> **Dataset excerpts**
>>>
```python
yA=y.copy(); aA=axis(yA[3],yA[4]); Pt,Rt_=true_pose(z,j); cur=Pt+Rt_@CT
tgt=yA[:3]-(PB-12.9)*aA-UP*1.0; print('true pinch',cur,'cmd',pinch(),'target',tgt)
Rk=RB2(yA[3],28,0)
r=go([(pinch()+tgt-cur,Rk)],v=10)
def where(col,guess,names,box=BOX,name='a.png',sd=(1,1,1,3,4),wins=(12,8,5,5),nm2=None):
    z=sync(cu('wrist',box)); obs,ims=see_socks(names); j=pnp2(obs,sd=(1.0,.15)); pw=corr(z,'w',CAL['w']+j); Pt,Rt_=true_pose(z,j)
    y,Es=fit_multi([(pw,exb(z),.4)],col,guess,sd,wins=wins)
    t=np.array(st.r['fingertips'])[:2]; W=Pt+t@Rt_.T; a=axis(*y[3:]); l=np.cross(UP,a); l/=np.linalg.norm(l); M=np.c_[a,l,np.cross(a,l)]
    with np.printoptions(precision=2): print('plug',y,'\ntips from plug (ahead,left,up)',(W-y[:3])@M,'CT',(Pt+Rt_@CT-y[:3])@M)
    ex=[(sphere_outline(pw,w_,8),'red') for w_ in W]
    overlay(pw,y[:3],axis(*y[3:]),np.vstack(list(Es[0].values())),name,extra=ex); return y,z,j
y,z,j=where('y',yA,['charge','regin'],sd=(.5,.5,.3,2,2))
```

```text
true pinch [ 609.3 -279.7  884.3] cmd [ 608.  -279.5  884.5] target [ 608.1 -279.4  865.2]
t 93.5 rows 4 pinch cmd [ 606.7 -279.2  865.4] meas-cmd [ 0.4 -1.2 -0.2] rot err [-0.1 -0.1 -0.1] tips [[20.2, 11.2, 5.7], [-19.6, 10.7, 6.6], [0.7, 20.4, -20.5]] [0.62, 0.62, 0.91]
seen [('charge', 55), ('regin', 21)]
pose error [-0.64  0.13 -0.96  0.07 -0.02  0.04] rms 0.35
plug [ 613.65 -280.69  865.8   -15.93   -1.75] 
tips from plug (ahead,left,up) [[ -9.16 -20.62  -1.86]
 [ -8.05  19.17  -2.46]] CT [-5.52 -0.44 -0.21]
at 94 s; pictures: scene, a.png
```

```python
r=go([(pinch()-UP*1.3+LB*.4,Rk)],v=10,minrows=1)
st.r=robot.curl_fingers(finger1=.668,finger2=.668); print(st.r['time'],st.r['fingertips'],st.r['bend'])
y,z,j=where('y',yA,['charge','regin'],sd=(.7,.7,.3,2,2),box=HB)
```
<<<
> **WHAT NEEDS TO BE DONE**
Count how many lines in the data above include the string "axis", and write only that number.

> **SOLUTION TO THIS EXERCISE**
3